Et pourtant est-il souligné par El Khabar, “en acceptant de devenir
président honorifique du parti au lieu de président du parti, poste
créé spécialement pour lui, Bouteflika n’a pas répondu aux espoirs
des cadres et des militants du parti”, estime ce quotidien.
Pour sa part,
l’éditorial de Liberté daté du mercredi 2 février estime qu’”une
telle attitude de la part du président de la République, qui
continue néanmoins de se revendiquer du FLN historique, était au
demeurant assez attendue”. Car, en tant que Président élu par tous
les Algériens, il veut se donner “une position qui le situe au
dessus des appartenances partisanes”. De plus, est-il, rappelé,
“après avoir proclamé haut et fort la fin de la légitimité
historique devant les moudjahidine réunis en congrès, (…) il était
dès lors inconcevable pour le Président de s’inscrire dans un schéma
politique, celui de chef d’Etat et président du parti, alors qu’il
prône la rupture avec le système du parti unique”.
Reste, estimera le
commentateur du Jour d’Algérie (édition du jeudi 3 février) qu’en
acceptant cette présidence, “Bouteflika prend des risques” car,
est-il rappelé, que ce soit à titre “honorifique ou organique, le
chef de l’Etat est désormais président du FLN et ce n’est
semble-t-il pas cette différence qui ferait changer d’avis ceux qui
pensent que Bouteflika a enfin un parti fort à sa disposition et
qu’en même temps, le FLN a déjà accaparé l’institution
présidentielle”.
Quel avenir
pour l’alliance ?
Résultat des
courses : “L’alliance présidentielle (est) dans la gêne” titre El Watan
paraissant le même jour.
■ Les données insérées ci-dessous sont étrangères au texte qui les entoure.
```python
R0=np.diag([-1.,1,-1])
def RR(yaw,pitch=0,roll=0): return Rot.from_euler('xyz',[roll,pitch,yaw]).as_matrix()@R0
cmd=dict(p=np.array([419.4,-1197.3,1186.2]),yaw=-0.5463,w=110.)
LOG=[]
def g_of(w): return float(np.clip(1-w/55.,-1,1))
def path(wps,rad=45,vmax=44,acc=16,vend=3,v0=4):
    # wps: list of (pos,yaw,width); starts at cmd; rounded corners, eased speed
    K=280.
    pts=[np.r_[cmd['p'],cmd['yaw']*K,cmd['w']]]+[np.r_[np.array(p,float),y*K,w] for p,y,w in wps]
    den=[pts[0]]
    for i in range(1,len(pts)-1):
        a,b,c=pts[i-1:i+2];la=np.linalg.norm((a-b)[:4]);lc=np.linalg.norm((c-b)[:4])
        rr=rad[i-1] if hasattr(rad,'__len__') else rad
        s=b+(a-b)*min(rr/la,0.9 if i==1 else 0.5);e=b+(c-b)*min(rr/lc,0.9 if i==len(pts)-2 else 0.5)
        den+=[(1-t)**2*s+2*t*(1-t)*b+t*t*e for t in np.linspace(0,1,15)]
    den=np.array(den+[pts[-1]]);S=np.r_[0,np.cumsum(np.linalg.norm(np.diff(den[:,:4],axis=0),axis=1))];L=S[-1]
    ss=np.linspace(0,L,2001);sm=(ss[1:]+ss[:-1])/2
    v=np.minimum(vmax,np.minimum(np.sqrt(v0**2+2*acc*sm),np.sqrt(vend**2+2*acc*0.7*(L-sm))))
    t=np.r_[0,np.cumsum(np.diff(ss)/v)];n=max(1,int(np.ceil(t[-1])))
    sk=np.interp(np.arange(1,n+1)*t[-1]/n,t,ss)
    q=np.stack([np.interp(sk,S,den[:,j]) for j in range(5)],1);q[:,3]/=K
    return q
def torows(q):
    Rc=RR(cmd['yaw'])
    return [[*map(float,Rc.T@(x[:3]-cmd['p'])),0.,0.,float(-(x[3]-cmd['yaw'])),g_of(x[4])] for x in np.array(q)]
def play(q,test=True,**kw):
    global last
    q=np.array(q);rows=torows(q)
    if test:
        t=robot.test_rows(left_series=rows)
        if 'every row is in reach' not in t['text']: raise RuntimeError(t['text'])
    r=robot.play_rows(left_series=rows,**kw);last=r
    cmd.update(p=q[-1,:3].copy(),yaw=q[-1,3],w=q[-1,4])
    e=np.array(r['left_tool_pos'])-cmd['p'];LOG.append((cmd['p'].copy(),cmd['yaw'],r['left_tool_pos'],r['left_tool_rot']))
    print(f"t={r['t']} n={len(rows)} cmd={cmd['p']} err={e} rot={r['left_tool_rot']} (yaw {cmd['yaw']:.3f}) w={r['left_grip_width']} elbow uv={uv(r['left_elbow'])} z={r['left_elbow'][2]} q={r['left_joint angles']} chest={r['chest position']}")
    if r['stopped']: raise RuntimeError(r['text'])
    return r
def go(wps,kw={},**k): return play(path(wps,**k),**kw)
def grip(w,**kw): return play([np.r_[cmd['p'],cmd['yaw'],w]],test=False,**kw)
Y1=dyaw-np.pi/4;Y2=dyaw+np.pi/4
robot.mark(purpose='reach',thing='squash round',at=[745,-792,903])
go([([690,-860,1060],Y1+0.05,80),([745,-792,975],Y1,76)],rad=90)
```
Car, est-il mis en évidence, “Bouteflika
est pleinement président du FLN”. Peut-il en être autrement lorsque
“l’article 33 de la loi organique stipule que le président du parti
peut même convoquer un congrès extraordinaire” ? De plus, estimera
un commentateur de ce quotidien, “que le poste de président du FLN
soit honorifique ou pas n’a pas d’importance. La symbolique est
elle-même suffisante”. Selon ses prévisions, “le FLN sera
l’instrument d’une véritable politique de ‘rouleau compresseur’ qui
fera sauter des verrous, taire des contestations et passer des lois
et des projets”. Et au commentateur de poursuivre : “Que Ahmed
Ouyahia, secrétaire général du RND, soit chef du gouvernement ne
changera rien à la donne”, Même le MSP n’y pourra rien car “il
n’existe mathématiquement aucun risque pour qu’il se mette à
l’opposition”. C’est pourquoi, conclura-t-il, “si les leaders du RND
et du MSP rêvent d’un sommet de l’alliance pour sauver les meubles,
il y a des raisons de croire que la page de 2004 est tournée”.